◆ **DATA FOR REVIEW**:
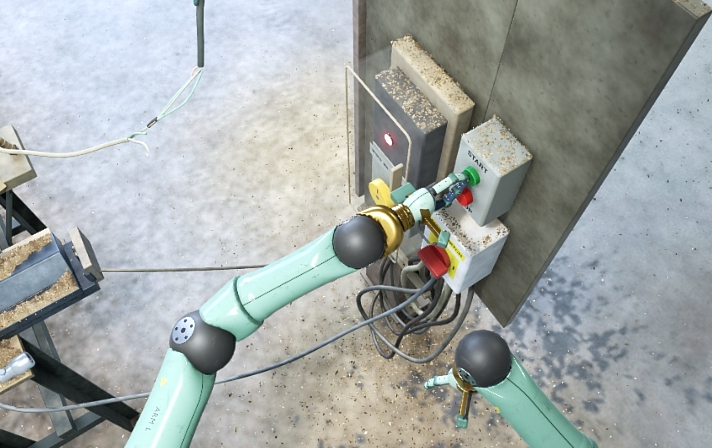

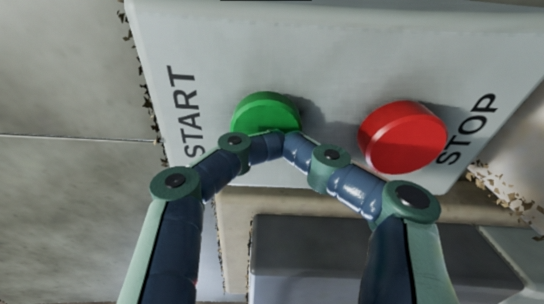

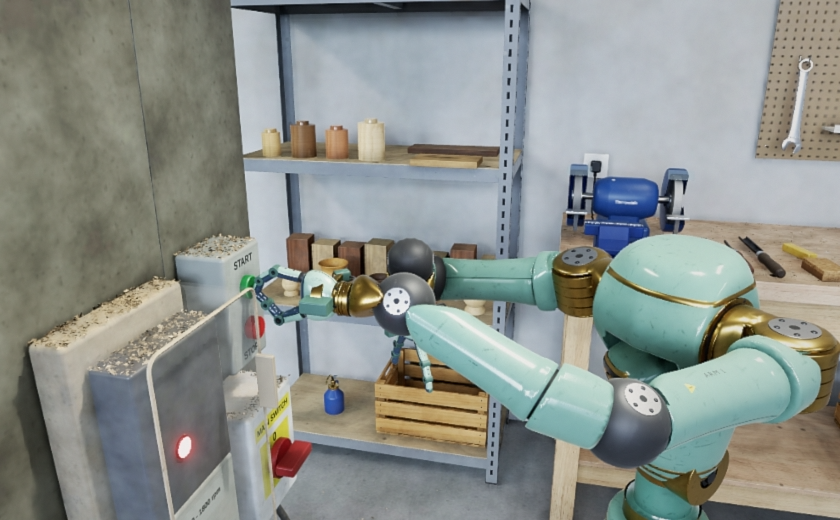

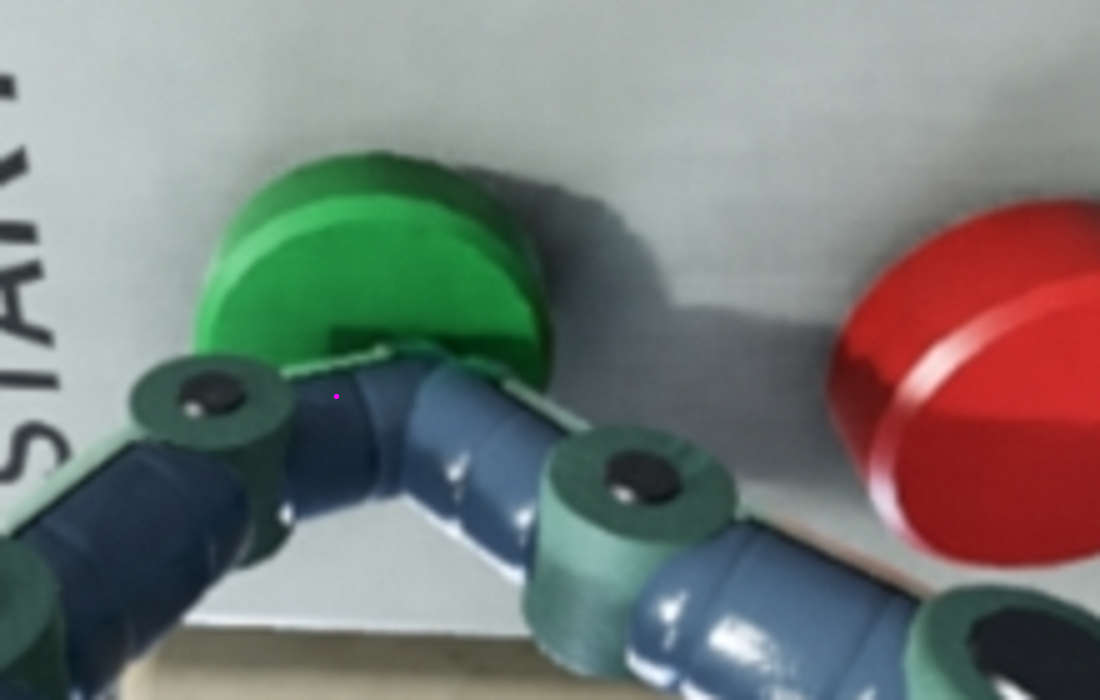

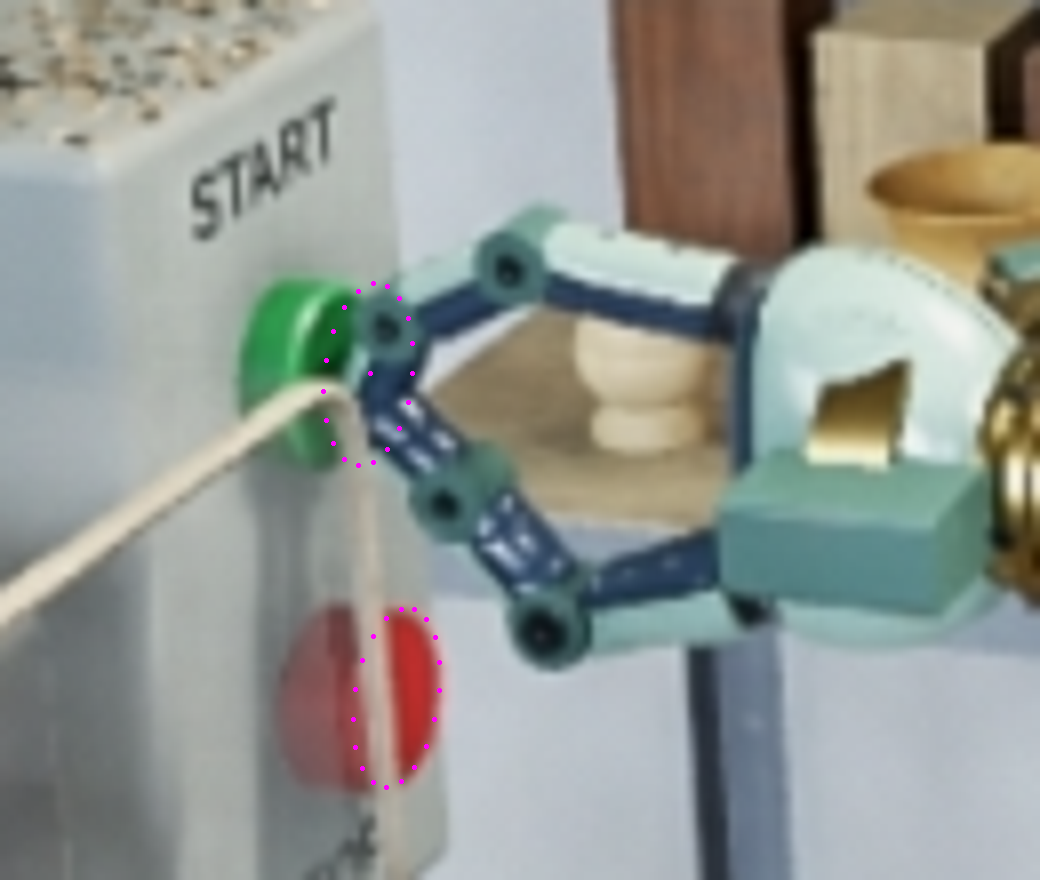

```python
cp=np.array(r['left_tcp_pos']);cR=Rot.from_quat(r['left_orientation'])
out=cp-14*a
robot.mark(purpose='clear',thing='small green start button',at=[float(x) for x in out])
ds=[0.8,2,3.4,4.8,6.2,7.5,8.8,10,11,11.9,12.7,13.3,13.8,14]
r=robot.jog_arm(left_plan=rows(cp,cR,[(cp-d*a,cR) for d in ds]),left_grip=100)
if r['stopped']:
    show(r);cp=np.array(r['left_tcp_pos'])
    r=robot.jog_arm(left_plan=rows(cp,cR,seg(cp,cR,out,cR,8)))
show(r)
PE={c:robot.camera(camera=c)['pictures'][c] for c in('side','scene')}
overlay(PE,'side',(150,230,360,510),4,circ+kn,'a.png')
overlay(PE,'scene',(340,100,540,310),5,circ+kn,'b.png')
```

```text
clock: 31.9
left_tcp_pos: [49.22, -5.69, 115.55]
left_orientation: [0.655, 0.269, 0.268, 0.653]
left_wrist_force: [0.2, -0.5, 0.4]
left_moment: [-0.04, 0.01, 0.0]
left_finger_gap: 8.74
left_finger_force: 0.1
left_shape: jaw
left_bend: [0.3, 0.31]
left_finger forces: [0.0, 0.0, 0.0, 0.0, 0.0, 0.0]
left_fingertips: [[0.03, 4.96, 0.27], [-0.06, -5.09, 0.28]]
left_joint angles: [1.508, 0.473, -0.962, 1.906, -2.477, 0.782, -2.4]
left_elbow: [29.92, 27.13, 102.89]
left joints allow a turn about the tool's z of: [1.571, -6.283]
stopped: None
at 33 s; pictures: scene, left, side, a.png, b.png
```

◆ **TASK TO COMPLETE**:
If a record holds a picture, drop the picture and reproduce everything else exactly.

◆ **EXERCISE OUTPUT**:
```python
cp=np.array(r['left_tcp_pos']);cR=Rot.from_quat(r['left_orientation'])
out=cp-14*a
robot.mark(purpose='clear',thing='small green start button',at=[float(x) for x in out])
ds=[0.8,2,3.4,4.8,6.2,7.5,8.8,10,11,11.9,12.7,13.3,13.8,14]
r=robot.jog_arm(left_plan=rows(cp,cR,[(cp-d*a,cR) for d in ds]),left_grip=100)
if r['stopped']:
    show(r);cp=np.array(r['left_tcp_pos'])
    r=robot.jog_arm(left_plan=rows(cp,cR,seg(cp,cR,out,cR,8)))
show(r)
PE={c:robot.camera(camera=c)['pictures'][c] for c in('side','scene')}
overlay(PE,'side',(150,230,360,510),4,circ+kn,'a.png')
overlay(PE,'scene',(340,100,540,310),5,circ+kn,'b.png')
```

```text
clock: 31.9
left_tcp_pos: [49.22, -5.69, 115.55]
left_orientation: [0.655, 0.269, 0.268, 0.653]
left_wrist_force: [0.2, -0.5, 0.4]
left_moment: [-0.04, 0.01, 0.0]
left_finger_gap: 8.74
left_finger_force: 0.1
left_shape: jaw
left_bend: [0.3, 0.31]
left_finger forces: [0.0, 0.0, 0.0, 0.0, 0.0, 0.0]
left_fingertips: [[0.03, 4.96, 0.27], [-0.06, -5.09, 0.28]]
left_joint angles: [1.508, 0.473, -0.962, 1.906, -2.477, 0.782, -2.4]
left_elbow: [29.92, 27.13, 102.89]
left joints allow a turn about the tool's z of: [1.571, -6.283]
stopped: None
at 33 s; pictures: scene, left, side, a.png, b.png
```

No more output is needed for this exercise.